By now, the answer to the question at the beginning is clear. Mythos is indeed exceptionally powerful, but Anthropic's descriptions of its 'danger level' likely resemble a sophisticated commercial PR stunt. As for this global call for an 'AI emergency brake,' it is merely another proficient (skilled) fear-based marketing ploy. It declares to the world, 'The monster is out,' but the unspoken next line is—only I can tame it.
Returning to the original fact: the distribution rights of Mythos lie in Anthropic's hands; when it involves other countries, the U.S. government steps in. This is not a trade dispute but a new shift in power allocation itself: a private company and a sovereign nation jointly decide who can possess the strongest shield.
Similar things are happening in the AI field—Jensen Huang once pitched the term 'sovereign AI' to representatives from 150 countries at the World Government Summit—the rhetoric sounds grand, but sovereignty is not something that can be bought with money. When NVIDIA became the world's largest manufacturer of computing hardware, the 'sovereignty' it sells to countries with no AI foundation is merely a lease of uncertain duration.
Put bluntly, this is the United States projecting its AI monopoly advantage globally in a new form. Compared to maintaining a dozen massive aircraft carrier strike groups or stationing about 170,000 military personnel across eighty-plus countries, using computing power and models to grip other nations' lifelines is far more effortless and aligns better with maintaining hegemony in the new era.
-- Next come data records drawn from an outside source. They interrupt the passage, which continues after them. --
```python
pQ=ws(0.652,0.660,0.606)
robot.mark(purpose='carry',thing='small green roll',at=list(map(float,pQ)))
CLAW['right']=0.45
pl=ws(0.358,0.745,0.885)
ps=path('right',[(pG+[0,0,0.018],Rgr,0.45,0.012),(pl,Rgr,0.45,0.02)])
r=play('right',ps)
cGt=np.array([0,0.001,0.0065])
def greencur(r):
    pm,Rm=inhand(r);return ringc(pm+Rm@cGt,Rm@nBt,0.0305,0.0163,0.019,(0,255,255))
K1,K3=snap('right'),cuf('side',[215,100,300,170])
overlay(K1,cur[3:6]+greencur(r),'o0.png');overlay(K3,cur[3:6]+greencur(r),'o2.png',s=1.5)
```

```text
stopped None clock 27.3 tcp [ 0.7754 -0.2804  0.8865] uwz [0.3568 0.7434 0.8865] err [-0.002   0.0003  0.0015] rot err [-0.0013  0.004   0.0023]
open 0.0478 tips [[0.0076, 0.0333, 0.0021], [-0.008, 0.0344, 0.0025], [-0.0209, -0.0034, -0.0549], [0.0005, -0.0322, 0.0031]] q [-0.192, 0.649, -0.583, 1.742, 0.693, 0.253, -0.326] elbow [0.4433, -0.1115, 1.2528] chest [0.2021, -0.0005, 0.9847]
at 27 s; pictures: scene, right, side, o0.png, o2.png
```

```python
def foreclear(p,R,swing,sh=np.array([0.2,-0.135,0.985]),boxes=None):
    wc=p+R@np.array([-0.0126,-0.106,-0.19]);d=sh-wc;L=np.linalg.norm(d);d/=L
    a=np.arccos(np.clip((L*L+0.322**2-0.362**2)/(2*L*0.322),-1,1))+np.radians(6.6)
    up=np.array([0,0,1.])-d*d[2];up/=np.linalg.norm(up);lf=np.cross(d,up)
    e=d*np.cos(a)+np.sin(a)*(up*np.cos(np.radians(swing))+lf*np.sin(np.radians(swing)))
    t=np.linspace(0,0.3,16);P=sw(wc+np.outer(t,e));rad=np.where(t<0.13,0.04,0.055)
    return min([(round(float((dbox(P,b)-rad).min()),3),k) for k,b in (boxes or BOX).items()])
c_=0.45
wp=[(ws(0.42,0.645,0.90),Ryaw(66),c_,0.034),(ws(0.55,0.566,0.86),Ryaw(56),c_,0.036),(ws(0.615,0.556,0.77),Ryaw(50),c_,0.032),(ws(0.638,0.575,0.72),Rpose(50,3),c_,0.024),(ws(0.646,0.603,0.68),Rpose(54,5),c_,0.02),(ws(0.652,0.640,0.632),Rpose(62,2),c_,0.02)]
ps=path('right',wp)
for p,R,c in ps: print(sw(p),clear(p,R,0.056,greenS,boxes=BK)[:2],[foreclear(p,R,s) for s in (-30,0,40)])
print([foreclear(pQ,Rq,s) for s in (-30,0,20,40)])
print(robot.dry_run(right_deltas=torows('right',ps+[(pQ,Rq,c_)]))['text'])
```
Private enterprises using AI to hold a country by the throat—such a scenario was unheard of in the past, but has now become commonplace and will only increase in the future.
Focusing on China, fortunately, we have some cards to play this time. To safeguard its AI sovereignty, China has acted both steadily and swiftly—for instance, the upcoming cross-border investment by the National Integrated Circuit Industry Investment Fund, also known as the 'National Big Fund.' For the first time in its twelve-year history, this fund is investing in a pure large model company, leading the initial financing round for DeepSeek, effectively placing top-tier models on par with chips in terms of strategic importance.

More importantly, China's confidence does not rely solely on DeepSeek. There are independent model companies like Zhipu, Moonshot AI, MiniMax, and StepFun; tech giants such as Alibaba, Baidu, and ByteDance; as well as Huawei, Cambricon, Hygon, along with new chip players like Moore Threads, MetaX, Biren, and Enflame—collectively known as the 'Four Little Dragons of Domestic GPUs.'
With hardware at the base, powerful models in the middle, and the world's most densely packed application scenarios on top—only China and the United States possess all three of these elements. While China may currently lag behind the United States in terms of cutting-edge AI capabilities, its current foundation is sufficient to prevent its AI sovereignty from being easily stripped away. Instead, it can confidently keep it firmly in its own hands.
However, a sobering reminder must be given to readers: currently, we do not yet possess super infrastructure of 'mythical' proportions—at least not publicly. This precisely indicates that China's AI cannot stop at writing code or conducting business; it must tackle the toughest, most fundamental infrastructure challenges of the AI era.
As for Mythos itself—regardless of how much its dangers may have been exaggerated—its emergence has already heralded the arrival of a new era: for the first time, the most powerful capabilities have become a strategic resource that can be held in the palm of a single company and distributed to various countries as needed.
Its even more profound significance lies in bringing a contentious debate to the forefront: Is AI a weapon or a commodity? If it is a weapon, who will regulate it? If it is a commodity, who decides whether to sell it?
Now that this yardstick has been laid out, only one question remains—when faced with it, do we stand on the side of distribution or the side of application?